Hace unos días visité una iglesia por motivos artísticos y me topé con la celebración de una boda. Decidí quedarme a la ceremonia, aunque no para escudriñar el vestido de la novia, la frondosidad de los ramos de flores o la vestimenta de las asistentes a la boda, sino para analizar el ritual desinteresadamente. La conclusión fue que estaba presenciando un rito de hace siglos.

Los novios se colocaron de espaldas a los asistentes. ¿Conoce usted a alguien que le invite a un acontecimiento importante y le dé la espalda?. Los contrayentes acuden ante el altar de la iglesia del brazo de los padrinos, que suelen ser sus padres. Este gesto me retrotrajo a los tiempos en los que los matrimonios los concertaban los padres, y por lo tanto eran ellos los encargados de hacer cumplir el compromiso que se había adquirido con los otros padres.

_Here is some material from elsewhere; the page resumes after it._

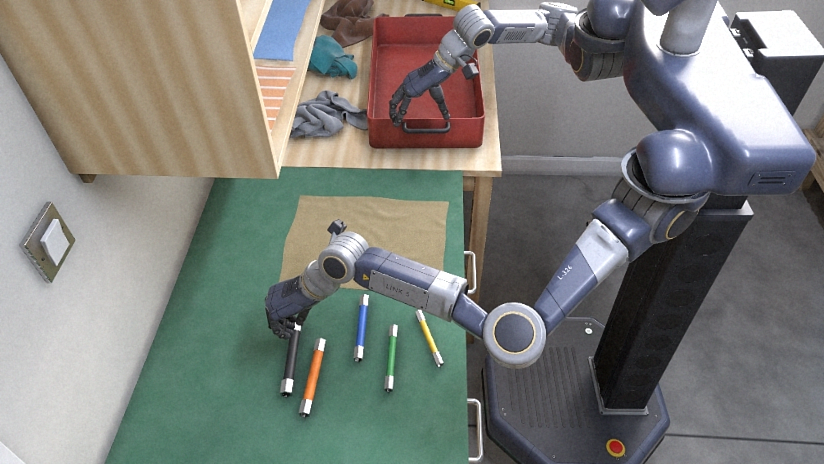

Esa impresión aumentó por el hecho de que la novia iba con la cara tapada y solo se destapó cuando se hizo expreso el compromiso. Afortunadamente los novios actuales acuden a la boda con muchos más conocimientos de su pareja, pues imagínate la cara que se te quedaría si el gusto de tus padres no coincide con el tuyo. Por fin se entregaron las arras, los dineros que los padres habían acordado aportar como dote.

Lo único que estaba al día era la homilía, pues el celebrante de la ceremonia no cejó en su empeño de lanzar fieras diatribas contra el matrimonio gay y contra los divorcios y de acordarse de la asignatura de religión. ¿Es eso lo que recomienda la fe que se les diga a unos novios creyentes?. ¿No sería conveniente que se les iluminara creencialmente para tratar de sacar adelante una empresa que se ha demostrado tan ardua?.

Naturalmente, la mayoría de los presentes en la ceremonia no tenían conciencia de que estaban ante la celebración de un sacramento. Estaban en una reunión social.